Melihat kedatangan putri tersebut segeralah tersiar kabar di kalangan orang-orang Unaaha. Mereka segera menyambut putri tersebut dan oleh orang-orang Unaaha menyebut putri tersebut dengan nama Sangia Ndudu artinya Dewa yang turun, karena masyarakat Tolaki tidak mengenalnya atau mengetahuinya siapa ayah dan ibu putri tersebut. Kemudian mereka menemui mokole Toramalangi, mendengar laporan masyarakat tersebut maka mokole Toramalangi datang menemui Putri itu. Putri itu ditumbuhi penyakit kulit berupa panu Opano yang putih sehingga oleh Totongano Wonua memberikan nama Wekoila.

Wekoila ini adalah saudara dengan Larumbalangi dengan gelar Sangia Aha. Wekoila ini dinamakan Wetendriabeng, atau dalam bahasa Tolaki dikenal dengan nama Walandiate atau Watandiabe, karena lidah orang Tolaki dan orang Bugis tidak sama pengucapan, kalau orang Tolaki sangat susah untuk menyebut Wetendriabe sehingga berubah Watandiyate.
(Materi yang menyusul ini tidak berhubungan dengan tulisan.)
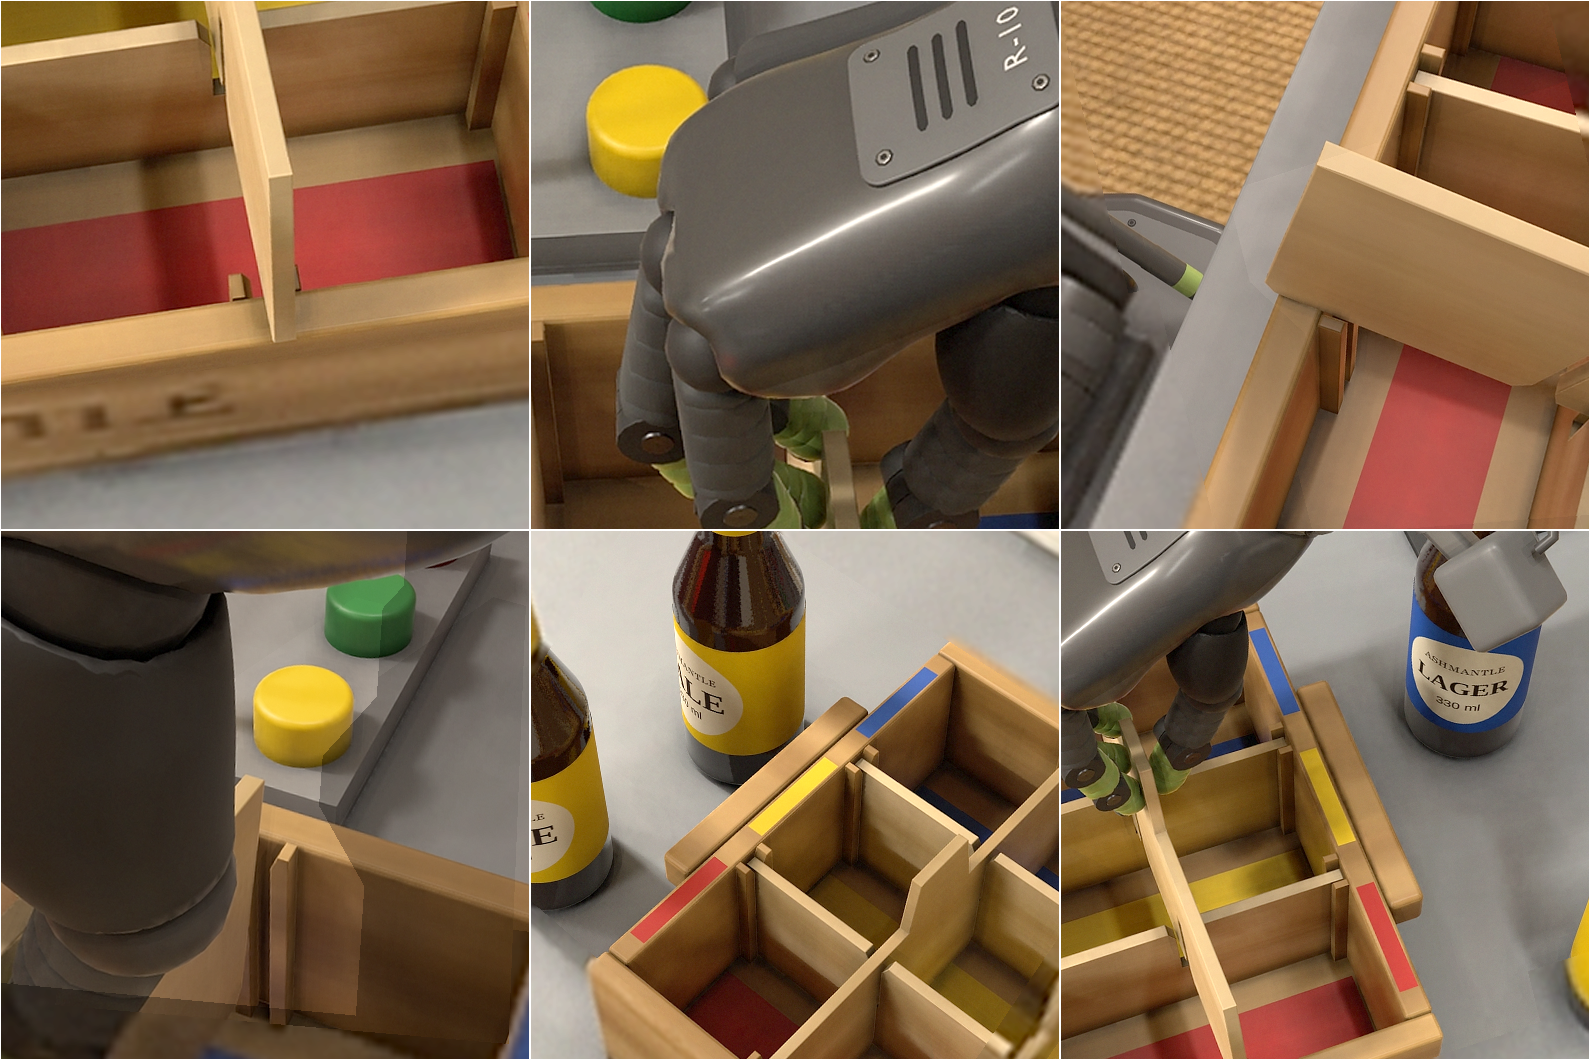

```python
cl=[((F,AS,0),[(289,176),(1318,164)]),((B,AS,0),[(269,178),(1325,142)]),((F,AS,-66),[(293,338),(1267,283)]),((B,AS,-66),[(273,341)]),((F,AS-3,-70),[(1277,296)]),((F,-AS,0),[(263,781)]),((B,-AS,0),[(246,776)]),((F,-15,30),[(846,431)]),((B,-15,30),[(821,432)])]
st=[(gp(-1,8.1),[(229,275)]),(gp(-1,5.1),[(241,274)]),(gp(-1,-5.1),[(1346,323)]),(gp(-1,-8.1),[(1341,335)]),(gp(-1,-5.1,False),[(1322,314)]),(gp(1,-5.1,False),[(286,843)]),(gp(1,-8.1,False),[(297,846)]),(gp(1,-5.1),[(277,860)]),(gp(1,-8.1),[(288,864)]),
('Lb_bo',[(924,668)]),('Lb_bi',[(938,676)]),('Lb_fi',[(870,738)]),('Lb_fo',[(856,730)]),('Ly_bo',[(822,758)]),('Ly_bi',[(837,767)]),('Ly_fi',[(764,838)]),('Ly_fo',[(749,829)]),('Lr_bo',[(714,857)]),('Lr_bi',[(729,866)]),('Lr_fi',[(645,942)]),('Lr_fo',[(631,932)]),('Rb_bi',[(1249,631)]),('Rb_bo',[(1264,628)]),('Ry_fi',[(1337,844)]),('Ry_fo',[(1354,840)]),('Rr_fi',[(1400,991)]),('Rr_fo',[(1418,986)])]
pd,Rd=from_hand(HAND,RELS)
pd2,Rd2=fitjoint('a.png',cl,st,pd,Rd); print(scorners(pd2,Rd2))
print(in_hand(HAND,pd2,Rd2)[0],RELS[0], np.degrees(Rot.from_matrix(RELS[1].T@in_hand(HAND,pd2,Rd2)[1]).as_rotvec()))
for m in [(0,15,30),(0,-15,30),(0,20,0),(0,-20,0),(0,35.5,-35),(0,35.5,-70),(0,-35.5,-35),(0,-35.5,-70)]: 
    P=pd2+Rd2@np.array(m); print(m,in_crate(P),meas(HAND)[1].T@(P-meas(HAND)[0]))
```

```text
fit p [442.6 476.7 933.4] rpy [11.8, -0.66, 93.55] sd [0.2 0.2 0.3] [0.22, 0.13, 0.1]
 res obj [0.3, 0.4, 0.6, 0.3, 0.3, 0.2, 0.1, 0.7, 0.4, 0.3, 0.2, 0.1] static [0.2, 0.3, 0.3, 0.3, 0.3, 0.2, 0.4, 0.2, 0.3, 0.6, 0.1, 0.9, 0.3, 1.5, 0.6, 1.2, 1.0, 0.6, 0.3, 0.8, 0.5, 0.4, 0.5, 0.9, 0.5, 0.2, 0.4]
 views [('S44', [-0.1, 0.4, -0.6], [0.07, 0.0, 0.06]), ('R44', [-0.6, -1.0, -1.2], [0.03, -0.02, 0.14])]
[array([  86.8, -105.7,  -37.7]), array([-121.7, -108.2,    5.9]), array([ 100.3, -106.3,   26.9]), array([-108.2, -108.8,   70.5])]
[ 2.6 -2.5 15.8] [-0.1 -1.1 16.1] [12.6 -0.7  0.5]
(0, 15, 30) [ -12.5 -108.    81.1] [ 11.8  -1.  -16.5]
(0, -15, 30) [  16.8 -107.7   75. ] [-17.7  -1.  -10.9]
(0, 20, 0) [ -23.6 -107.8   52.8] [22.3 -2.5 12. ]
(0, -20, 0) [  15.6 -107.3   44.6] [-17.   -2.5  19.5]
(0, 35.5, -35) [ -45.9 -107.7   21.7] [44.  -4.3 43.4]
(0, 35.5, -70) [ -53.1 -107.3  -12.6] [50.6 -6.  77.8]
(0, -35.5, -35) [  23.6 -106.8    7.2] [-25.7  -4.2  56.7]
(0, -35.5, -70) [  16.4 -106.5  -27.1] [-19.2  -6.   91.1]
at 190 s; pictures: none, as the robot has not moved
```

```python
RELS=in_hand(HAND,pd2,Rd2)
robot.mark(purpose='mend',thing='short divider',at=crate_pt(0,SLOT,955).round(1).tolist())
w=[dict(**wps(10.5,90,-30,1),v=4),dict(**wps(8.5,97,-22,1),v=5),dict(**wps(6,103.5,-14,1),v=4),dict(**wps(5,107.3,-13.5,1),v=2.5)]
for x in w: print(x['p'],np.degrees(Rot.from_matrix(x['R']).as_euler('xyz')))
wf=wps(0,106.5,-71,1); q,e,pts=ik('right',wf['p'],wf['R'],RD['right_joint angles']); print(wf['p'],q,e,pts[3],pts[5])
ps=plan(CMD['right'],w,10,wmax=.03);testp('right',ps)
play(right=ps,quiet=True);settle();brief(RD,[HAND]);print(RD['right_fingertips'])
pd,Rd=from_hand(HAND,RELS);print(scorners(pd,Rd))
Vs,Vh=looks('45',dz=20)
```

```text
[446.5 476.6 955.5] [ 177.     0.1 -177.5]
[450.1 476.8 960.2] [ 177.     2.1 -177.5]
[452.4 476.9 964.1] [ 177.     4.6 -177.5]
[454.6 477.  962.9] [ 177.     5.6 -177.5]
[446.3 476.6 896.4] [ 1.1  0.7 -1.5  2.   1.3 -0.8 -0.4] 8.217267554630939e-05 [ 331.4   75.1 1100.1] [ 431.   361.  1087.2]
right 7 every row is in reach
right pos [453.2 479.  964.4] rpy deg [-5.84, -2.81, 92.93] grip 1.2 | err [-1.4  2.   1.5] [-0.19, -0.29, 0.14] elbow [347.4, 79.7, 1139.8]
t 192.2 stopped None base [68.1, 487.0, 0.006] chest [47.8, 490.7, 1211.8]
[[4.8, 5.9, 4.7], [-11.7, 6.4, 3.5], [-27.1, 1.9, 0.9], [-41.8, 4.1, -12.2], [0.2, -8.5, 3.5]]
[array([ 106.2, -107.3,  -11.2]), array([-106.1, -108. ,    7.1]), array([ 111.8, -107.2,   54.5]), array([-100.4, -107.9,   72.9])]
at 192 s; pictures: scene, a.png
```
Kata Wekoila memiliki makna gadis cantik, terdiri dari dua kata We adalah nama depan bangsawan perempuan, koila artinya mengkilat. Kemudian Wekoila atau Watandiyate dikawinkan dengan putra Toramalangi Ndotonganowonua yang bernama Ramandalangi yang bergelar Langgai Moriana. Toramalangi ini di dalam kitab sastra Lagaligo disebut Remangrilangi. Setelah mereka kawin kemudian Wekoila dilantik (Pinorehu) oleh orang-orang Tolaki menjadi raja mereka. Dan kemudian Wekoila setelah menjadi raja maka kerajaan Padangguni diganti menjadi kerajaan Konawe. Dan berakhirlah kerajaan Padangguni dan muncullah kerajaan Konawe, kejadian ini berlangsung pada awal abad ke-10 Masehi. Pusat kerajaan Konawe pada awalnya berlokasi di napo Olo-Oloho di pinggir sungai Konaweeha, kemudian pindah ke daerah Unaaha di Inolobu Nggadue.

Referensi

  1. ^ Manan, Fajria Novart (1986). Sistem Kepemimpinan Dalam Masyarakat Pedesaan Daerah Sulawesi Tenggara. Jakarta: Departemen Pendidikan dan Kebudayaan. hlm. 5. 
  2. ^ Adat Istiadat Daerah Sulawesi Tenggara. Jakarta: Balai Pustaka. 1977/1978. hlm. 54.